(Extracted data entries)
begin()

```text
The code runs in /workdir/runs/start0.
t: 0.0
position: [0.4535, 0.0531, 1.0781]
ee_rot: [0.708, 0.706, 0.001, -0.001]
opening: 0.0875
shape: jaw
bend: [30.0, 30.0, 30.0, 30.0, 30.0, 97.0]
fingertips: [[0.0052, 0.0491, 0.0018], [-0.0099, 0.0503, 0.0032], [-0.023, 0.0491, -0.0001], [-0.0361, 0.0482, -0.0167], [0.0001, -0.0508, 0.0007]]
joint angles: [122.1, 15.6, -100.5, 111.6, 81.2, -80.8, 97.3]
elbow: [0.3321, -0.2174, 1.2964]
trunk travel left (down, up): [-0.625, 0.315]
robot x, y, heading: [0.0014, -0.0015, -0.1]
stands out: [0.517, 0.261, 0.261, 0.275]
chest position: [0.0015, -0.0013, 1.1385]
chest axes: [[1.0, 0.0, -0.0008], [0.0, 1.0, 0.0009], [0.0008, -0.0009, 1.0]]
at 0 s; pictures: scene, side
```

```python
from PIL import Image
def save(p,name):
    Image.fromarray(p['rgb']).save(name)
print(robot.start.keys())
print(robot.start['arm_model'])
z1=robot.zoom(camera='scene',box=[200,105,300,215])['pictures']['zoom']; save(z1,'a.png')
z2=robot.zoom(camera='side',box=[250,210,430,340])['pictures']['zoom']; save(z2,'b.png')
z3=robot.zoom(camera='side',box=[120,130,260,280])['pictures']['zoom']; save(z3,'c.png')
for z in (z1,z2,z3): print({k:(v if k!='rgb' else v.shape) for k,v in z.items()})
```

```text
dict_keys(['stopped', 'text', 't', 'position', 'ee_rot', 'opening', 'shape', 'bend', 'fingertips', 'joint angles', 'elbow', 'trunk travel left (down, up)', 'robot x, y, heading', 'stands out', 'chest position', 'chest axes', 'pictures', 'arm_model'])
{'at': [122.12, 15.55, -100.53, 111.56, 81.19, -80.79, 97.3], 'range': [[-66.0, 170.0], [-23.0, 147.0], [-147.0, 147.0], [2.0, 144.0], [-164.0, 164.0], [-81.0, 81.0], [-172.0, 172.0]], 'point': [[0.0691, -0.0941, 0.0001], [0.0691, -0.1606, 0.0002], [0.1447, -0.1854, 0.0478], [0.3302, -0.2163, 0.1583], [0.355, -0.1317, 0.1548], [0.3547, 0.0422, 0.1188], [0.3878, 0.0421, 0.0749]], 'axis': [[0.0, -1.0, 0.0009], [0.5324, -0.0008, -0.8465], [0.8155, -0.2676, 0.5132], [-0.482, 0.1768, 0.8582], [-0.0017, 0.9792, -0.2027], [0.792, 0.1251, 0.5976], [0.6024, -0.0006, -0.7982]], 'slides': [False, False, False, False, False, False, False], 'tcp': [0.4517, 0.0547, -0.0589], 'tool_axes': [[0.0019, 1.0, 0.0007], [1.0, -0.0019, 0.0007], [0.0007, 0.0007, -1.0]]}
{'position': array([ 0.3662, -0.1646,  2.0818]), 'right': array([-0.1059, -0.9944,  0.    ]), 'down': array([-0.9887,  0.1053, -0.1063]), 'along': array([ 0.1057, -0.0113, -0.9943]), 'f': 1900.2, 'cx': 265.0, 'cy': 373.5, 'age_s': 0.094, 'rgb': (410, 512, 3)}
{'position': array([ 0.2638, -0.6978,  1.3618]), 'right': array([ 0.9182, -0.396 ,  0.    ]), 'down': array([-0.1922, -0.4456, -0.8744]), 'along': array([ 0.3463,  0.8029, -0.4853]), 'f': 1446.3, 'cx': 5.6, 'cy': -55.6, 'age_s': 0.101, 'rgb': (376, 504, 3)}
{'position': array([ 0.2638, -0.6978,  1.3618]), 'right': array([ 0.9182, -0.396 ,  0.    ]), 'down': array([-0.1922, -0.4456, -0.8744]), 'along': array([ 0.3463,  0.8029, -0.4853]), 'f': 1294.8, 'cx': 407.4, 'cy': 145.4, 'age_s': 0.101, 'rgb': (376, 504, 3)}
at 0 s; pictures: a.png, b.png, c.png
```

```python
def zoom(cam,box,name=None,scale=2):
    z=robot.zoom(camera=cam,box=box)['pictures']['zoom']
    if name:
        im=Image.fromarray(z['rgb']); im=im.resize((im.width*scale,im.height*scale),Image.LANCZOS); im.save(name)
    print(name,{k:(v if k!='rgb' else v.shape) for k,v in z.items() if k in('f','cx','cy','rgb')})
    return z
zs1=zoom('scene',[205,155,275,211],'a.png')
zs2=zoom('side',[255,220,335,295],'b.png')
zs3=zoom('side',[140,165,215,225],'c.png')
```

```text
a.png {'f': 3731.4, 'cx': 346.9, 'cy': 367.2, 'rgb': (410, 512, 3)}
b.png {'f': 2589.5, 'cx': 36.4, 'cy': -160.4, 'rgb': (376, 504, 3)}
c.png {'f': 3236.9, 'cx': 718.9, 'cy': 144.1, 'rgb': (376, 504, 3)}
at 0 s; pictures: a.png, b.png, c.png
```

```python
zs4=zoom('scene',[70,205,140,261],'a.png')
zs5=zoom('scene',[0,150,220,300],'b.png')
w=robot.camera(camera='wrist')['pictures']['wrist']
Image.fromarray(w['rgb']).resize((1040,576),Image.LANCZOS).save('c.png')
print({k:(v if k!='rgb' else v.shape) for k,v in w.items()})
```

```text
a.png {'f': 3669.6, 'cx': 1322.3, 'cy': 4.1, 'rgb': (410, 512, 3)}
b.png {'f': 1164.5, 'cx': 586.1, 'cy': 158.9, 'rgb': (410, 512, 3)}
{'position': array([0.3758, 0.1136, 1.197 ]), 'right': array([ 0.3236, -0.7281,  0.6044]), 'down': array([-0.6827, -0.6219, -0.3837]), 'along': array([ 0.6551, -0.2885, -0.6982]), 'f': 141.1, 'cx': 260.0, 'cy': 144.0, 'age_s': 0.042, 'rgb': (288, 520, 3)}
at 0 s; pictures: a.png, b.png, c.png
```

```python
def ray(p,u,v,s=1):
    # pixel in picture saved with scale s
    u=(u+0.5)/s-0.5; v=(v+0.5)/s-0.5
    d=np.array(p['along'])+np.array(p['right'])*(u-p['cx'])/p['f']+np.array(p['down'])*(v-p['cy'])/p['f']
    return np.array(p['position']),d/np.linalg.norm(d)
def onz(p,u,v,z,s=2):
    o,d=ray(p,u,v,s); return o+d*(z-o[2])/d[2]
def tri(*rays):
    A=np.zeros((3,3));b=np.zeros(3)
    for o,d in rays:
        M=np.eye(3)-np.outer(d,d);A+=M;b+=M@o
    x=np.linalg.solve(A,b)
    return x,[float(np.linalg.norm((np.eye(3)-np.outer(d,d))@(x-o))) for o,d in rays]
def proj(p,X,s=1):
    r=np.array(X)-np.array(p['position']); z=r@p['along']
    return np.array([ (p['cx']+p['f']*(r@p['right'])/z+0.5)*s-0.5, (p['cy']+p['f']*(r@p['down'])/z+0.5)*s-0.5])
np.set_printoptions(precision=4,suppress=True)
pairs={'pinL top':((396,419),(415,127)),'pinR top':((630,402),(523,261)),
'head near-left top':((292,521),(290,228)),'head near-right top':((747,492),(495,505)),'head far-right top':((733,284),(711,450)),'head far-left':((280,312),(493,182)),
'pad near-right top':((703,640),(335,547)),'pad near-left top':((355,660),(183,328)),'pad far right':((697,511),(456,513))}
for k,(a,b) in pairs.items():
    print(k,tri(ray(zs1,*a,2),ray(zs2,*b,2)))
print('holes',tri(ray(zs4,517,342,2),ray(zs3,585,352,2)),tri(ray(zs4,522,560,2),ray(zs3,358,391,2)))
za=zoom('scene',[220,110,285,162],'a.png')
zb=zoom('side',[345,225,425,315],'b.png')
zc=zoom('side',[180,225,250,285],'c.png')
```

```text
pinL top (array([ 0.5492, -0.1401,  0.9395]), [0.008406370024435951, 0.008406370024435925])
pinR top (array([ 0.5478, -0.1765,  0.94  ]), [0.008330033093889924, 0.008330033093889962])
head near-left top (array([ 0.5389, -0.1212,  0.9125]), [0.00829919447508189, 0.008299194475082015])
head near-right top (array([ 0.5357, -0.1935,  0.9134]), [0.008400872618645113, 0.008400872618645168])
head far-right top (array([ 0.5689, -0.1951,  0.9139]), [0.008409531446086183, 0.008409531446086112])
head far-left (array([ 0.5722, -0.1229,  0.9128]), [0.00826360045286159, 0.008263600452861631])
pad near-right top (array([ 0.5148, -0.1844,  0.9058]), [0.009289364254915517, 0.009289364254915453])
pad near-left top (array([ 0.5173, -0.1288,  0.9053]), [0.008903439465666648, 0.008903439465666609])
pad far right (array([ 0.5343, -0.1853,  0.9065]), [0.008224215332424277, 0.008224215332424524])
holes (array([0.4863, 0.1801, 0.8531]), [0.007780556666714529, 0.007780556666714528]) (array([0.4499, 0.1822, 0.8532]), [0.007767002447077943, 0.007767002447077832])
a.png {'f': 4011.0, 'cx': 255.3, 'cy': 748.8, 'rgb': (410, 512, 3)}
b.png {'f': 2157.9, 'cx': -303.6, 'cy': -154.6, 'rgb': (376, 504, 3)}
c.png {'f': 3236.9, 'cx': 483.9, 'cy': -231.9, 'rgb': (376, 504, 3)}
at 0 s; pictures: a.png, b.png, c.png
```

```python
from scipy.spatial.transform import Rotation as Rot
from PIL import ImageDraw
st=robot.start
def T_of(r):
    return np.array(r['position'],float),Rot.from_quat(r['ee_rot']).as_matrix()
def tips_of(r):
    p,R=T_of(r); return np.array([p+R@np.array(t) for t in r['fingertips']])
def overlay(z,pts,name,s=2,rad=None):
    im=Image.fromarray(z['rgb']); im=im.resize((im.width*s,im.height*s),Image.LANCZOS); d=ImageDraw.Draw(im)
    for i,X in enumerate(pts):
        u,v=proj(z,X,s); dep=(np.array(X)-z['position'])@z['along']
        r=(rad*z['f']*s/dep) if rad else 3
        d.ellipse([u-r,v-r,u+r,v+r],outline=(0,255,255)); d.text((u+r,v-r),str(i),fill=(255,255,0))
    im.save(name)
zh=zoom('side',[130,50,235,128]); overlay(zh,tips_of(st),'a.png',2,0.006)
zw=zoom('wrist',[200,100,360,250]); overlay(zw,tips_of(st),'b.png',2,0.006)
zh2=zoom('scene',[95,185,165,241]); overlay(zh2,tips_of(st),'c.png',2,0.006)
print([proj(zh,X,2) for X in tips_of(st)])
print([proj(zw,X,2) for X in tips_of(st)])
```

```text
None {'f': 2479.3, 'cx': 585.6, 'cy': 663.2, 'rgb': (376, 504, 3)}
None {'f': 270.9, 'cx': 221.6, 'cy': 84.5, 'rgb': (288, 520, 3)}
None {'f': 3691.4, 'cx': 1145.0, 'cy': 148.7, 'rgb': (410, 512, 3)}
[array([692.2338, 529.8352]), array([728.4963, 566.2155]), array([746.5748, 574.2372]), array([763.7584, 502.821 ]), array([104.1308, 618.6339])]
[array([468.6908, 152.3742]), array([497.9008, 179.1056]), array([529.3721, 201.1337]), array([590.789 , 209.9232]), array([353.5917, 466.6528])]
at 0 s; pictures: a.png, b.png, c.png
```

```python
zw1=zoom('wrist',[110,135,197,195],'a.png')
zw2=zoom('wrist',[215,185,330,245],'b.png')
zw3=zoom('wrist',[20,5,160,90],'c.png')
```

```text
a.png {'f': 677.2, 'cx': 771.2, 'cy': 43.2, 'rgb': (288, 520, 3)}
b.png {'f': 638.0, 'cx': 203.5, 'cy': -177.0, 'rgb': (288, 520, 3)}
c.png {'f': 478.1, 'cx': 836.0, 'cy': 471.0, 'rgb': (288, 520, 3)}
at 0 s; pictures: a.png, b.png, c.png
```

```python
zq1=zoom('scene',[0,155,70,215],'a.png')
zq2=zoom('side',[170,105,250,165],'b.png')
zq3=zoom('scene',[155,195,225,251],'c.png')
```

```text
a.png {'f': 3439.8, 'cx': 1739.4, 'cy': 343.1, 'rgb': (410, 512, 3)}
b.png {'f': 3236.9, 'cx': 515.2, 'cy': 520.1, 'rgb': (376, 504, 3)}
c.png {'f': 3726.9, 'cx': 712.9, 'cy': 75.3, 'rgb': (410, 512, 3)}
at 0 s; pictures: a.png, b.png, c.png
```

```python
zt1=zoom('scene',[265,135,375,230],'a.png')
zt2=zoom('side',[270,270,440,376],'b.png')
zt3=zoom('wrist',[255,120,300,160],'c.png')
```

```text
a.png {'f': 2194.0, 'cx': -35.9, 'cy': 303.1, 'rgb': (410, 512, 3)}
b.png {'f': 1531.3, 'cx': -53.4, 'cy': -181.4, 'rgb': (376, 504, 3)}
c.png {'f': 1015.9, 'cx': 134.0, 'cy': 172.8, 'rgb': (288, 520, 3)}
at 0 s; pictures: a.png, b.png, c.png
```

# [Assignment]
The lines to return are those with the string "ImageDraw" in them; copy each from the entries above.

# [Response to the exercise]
from PIL import ImageDraw
    im=Image.fromarray(z['rgb']); im=im.resize((im.width*s,im.height*s),Image.LANCZOS); d=ImageDraw.Draw(im)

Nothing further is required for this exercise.